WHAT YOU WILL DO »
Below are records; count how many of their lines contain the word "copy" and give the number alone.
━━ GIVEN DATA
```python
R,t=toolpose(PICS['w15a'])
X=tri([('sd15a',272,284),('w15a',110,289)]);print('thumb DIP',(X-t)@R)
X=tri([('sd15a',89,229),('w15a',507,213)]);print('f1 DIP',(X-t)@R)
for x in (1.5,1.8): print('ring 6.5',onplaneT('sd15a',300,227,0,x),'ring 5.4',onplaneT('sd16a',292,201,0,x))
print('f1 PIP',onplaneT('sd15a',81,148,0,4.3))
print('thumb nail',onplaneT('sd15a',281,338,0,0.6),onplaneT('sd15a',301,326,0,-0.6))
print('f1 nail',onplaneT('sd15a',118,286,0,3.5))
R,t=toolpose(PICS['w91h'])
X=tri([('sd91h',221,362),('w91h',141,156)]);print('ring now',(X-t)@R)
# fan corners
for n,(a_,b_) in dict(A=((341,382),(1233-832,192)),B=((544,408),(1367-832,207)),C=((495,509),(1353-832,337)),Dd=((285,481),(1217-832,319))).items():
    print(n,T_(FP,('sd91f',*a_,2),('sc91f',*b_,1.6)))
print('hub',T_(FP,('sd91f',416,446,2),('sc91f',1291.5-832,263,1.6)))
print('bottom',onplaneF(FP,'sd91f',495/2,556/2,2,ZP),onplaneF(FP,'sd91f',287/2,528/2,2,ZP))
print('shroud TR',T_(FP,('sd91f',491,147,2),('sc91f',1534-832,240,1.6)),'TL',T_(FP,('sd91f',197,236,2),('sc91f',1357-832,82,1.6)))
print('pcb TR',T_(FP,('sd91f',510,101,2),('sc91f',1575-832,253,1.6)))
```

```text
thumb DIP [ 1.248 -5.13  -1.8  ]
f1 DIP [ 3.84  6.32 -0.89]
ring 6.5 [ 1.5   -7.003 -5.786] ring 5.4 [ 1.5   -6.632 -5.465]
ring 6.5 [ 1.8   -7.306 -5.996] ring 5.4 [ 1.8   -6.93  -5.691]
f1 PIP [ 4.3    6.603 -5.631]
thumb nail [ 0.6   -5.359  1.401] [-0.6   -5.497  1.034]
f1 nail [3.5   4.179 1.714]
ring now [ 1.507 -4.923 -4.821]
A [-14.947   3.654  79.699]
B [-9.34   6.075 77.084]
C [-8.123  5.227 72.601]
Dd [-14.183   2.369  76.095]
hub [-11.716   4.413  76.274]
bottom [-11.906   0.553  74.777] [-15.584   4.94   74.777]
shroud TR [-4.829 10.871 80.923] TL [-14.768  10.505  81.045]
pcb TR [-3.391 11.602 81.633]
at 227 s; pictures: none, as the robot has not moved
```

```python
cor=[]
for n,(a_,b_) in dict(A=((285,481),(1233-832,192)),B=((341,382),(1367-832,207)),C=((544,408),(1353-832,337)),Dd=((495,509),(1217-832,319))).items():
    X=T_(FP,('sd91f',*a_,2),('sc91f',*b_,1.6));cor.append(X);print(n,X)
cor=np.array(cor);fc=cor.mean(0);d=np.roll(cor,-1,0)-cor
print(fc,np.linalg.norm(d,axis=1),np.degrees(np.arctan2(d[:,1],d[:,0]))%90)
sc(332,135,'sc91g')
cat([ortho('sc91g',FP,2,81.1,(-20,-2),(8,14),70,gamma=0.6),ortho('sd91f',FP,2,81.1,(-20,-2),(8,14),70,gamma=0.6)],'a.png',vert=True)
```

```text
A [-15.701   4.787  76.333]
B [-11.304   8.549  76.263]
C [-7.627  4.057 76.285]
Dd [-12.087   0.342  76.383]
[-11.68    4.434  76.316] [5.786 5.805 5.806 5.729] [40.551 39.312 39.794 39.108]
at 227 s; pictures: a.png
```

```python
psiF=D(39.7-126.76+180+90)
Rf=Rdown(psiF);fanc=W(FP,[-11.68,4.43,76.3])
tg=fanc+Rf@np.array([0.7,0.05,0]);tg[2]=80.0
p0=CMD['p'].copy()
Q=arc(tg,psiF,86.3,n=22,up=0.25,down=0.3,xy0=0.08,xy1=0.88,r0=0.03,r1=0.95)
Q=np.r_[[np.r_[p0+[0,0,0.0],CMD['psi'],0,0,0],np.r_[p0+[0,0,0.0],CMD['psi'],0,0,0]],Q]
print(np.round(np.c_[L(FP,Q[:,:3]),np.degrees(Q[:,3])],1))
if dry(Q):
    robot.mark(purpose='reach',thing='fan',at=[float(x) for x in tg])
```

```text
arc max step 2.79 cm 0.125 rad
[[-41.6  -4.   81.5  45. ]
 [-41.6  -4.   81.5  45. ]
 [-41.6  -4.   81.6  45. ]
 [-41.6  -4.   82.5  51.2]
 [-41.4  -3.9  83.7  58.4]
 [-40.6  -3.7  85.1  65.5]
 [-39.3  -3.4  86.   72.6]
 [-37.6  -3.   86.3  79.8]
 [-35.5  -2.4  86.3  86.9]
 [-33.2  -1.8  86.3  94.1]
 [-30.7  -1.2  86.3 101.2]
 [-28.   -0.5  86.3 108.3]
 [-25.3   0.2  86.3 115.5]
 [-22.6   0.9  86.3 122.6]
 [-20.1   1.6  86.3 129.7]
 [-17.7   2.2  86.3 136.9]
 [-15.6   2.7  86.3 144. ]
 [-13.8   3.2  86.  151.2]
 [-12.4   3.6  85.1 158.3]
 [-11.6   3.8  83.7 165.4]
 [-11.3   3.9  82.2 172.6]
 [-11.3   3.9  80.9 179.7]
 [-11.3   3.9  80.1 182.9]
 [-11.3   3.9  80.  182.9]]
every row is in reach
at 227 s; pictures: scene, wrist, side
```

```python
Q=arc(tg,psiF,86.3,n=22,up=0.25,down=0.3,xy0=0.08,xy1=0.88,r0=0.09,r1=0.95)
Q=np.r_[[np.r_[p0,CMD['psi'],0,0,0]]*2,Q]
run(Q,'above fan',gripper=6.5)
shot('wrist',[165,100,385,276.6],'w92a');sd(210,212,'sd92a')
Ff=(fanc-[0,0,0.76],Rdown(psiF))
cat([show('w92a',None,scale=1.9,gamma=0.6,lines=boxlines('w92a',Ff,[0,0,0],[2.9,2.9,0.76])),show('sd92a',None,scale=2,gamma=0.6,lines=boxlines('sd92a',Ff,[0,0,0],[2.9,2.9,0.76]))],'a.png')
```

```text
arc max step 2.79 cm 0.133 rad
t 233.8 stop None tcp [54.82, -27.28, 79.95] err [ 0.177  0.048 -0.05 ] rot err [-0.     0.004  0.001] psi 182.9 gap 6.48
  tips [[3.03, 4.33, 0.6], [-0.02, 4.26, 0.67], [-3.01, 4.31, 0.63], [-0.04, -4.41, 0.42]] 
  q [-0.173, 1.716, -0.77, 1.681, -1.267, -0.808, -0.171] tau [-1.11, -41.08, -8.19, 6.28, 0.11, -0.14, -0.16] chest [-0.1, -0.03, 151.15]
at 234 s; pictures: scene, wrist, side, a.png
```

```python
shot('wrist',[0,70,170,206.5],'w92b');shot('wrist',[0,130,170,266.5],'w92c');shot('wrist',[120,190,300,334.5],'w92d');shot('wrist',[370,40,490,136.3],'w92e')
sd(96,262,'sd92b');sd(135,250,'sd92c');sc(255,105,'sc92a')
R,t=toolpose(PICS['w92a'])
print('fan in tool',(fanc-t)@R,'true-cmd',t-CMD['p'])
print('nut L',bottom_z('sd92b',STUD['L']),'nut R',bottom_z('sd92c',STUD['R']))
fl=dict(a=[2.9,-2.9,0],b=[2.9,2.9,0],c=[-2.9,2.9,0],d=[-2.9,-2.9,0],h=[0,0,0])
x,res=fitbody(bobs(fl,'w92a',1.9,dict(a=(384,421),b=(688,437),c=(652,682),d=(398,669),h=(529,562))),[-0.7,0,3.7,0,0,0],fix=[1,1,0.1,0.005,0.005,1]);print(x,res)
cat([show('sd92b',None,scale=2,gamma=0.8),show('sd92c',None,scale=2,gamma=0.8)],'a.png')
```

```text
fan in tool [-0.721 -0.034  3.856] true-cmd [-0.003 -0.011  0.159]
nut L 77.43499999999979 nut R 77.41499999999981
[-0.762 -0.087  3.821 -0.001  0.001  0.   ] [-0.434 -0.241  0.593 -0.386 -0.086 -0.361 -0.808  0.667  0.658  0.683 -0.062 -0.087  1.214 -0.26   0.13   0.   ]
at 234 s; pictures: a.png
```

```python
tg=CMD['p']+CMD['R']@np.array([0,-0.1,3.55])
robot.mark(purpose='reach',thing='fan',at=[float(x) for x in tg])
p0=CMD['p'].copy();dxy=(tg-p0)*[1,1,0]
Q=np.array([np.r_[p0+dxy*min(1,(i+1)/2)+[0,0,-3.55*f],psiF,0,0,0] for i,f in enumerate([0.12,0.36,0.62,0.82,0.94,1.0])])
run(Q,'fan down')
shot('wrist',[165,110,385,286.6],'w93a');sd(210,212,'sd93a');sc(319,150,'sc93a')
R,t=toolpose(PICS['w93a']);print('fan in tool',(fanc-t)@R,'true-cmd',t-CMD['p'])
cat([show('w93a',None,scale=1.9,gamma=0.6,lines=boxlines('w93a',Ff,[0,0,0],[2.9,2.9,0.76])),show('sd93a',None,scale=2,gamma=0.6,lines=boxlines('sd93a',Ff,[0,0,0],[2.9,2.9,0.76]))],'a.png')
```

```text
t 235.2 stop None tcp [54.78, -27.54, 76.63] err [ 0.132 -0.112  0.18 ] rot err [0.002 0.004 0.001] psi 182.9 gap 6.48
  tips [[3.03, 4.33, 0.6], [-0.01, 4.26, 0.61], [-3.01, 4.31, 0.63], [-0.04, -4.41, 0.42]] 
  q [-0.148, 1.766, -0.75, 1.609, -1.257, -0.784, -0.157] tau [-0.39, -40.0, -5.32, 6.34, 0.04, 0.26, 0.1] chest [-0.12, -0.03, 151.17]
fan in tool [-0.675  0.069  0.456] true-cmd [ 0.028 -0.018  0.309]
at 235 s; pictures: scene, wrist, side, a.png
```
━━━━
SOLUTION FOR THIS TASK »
2